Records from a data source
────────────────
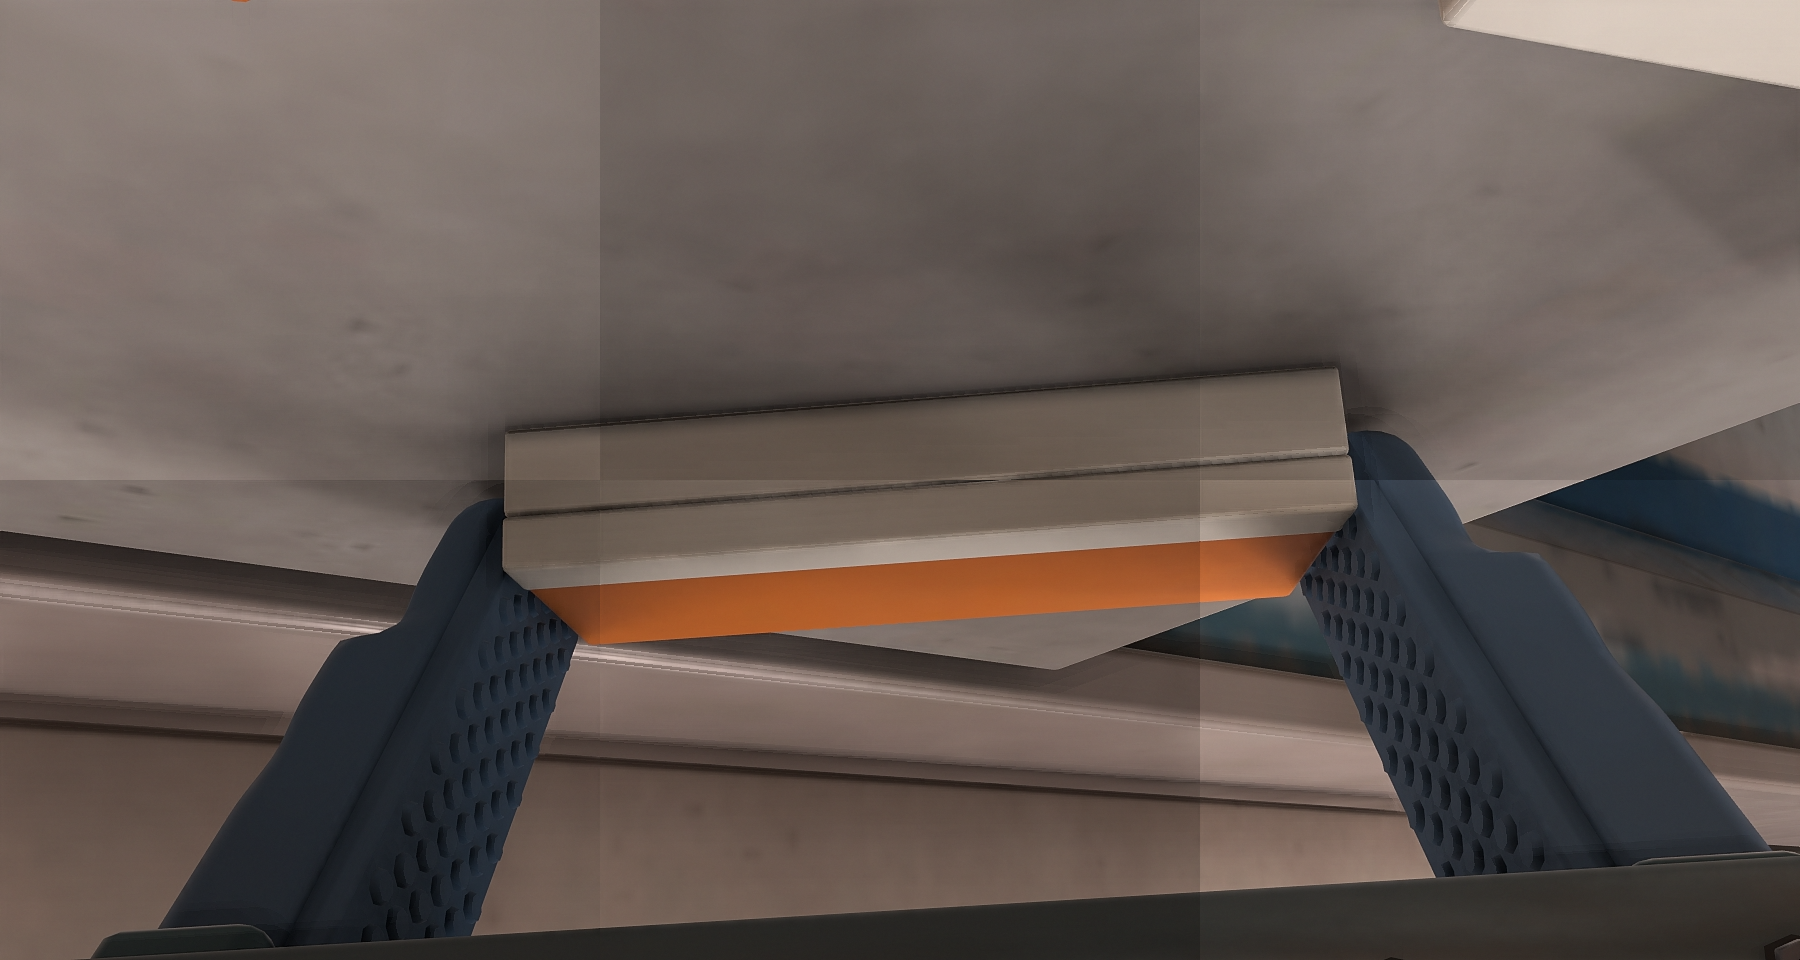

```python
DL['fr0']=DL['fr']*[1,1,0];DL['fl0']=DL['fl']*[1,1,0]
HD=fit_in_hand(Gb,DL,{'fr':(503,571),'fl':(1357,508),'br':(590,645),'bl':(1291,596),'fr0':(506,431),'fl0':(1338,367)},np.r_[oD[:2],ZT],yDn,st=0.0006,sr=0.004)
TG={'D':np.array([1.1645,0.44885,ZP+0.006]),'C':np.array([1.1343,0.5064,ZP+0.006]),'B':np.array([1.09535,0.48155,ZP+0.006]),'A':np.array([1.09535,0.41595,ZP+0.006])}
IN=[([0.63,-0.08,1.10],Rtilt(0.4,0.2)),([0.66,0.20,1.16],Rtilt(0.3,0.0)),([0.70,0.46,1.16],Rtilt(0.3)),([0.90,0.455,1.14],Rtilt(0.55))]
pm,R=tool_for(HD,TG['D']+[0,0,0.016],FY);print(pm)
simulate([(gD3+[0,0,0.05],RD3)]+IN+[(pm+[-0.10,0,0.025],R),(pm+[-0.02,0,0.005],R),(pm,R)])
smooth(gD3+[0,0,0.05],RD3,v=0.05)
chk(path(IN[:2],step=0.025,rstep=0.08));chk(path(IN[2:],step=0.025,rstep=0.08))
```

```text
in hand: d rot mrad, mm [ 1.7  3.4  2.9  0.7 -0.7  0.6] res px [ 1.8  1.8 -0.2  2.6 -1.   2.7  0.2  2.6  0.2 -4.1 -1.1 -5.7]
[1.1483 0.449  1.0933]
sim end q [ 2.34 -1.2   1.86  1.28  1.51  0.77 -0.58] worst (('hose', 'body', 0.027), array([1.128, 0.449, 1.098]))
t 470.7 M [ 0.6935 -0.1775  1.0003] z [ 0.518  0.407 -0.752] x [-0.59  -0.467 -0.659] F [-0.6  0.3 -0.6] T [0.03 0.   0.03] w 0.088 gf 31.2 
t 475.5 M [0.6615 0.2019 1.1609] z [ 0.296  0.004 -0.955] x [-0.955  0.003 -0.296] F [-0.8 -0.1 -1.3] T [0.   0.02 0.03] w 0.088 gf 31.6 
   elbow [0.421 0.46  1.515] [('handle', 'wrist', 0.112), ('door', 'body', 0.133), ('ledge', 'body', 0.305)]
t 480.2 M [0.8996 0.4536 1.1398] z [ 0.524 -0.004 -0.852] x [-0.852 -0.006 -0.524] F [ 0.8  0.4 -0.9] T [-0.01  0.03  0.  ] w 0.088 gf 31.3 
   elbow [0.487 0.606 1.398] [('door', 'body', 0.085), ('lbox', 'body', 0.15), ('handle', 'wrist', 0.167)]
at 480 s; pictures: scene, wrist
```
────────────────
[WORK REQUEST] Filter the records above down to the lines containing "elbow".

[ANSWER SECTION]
   elbow [0.421 0.46  1.515] [('handle', 'wrist', 0.112), ('door', 'body', 0.133), ('ledge', 'body', 0.305)]
   elbow [0.487 0.606 1.398] [('door', 'body', 0.085), ('lbox', 'body', 0.15), ('handle', 'wrist', 0.167)]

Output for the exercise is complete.